かばのにおい

「彼女」について綴るための場所。非常に私的な内容となりますのでご了承ください。

写真

 僕にはお気に入りの写真が一枚ある。もちろん彼女の写真だ。

 彼女と一緒に水族館に行った時、僕はカメラを持参していて彼女の写真を何枚か撮った。僕は別にカメラの知識があるわけでもなく、日頃から写真を撮るのが趣味というわけでもないので、あまり上手くは撮れない。ただ写真を撮るのは好きだ。

 水族館に行って写真を撮れるということで僕はうきうきしていた。それ以上に彼女と来ることができてうきうきしていたんだけども。

 水族館に行った目的はシャチだったんだけど、シャチの公開トレーニングが始まる時間まではすこし時間があった。館内を見て回っていると、骨格標本が並べられているフロアがあって僕たちはそれを熱心に眺めていた。そこで僕は少し離れた場所から彼女を見ていたんだけど、そこの照明と彼女の姿がいい感じに合っていて素敵で、思わずシャッターを切った。

 明るさの強くないオレンジ色の温かい光と、その光を受けてうつむきがちに立っている彼女が物凄く素敵で、僕は写真を撮った瞬間にいい写真が撮れたって嬉しくなった。

 その時の写真が僕のお気に入りの写真というわけなんだけど、本当にこの写真が大好きでよく眺めている。データからちゃんと印刷して置いてもある。今ちょっとデスクトップの画像をその写真にしてみた。とっても良いけどここまでするとちょっと気持ち悪い人になってしまうかもしれない。

 その後も水族館では写真をたくさん撮った。シャチの写真ばっかりだけどね。面と向かって人を撮るのって意外と難しいしなんとなく気恥ずかしく感じてしまう。多分それは撮られる側も同じだよね。僕はその辺を自然に撮るっていう技量が足りないようだ。だから彼女の写真は少なかったけど、撮れた写真の彼女は僕の目で見たいつもの彼女と同じ、色が白くて可愛くて気取ることのないそのままの彼女がそこに写っている。

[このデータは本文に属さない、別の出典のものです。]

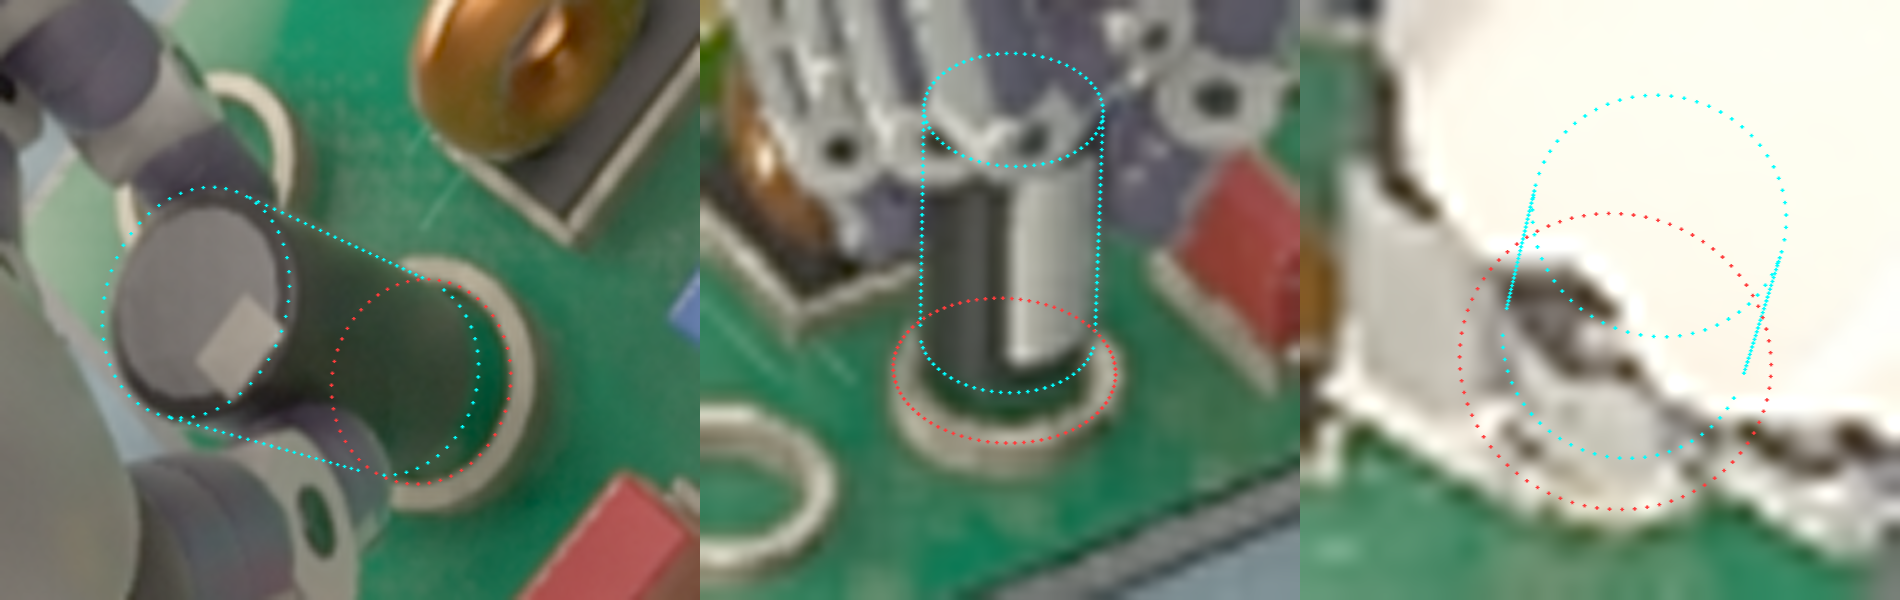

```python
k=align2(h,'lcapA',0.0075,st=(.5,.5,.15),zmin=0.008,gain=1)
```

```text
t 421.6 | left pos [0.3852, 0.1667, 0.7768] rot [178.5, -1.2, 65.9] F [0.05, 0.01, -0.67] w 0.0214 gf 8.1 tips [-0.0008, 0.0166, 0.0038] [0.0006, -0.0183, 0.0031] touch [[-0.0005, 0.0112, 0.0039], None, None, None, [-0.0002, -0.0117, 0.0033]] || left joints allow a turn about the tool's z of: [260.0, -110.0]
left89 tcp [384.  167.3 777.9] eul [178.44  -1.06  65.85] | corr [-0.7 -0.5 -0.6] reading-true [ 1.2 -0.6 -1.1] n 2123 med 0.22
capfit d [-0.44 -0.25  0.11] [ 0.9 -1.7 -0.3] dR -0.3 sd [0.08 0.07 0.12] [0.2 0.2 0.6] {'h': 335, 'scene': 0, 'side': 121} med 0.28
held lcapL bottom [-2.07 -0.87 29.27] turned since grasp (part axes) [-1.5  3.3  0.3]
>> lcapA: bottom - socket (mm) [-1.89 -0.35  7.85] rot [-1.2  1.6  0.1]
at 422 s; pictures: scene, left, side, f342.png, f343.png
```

 彼女の写真を撮ったのはこの日と、仕事に使う写真が必要ってことで撮った時の二回だけ。また彼女の写真を撮りたいなあって思う。僕が素敵だなって思った瞬間を写真に残せたらすごく良いんじゃないかな。写真の技術に自信はないけれど、彼女の素敵な表情とか持っている雰囲気をうまく撮ることはできると思っている。僕の目を通して見た彼女をそのまま写真に撮ればいいだけだから。また彼女とどこかに出掛ける時にカメラを持って行こうかな。そしてお気に入りの写真を増やしていけたらいいな。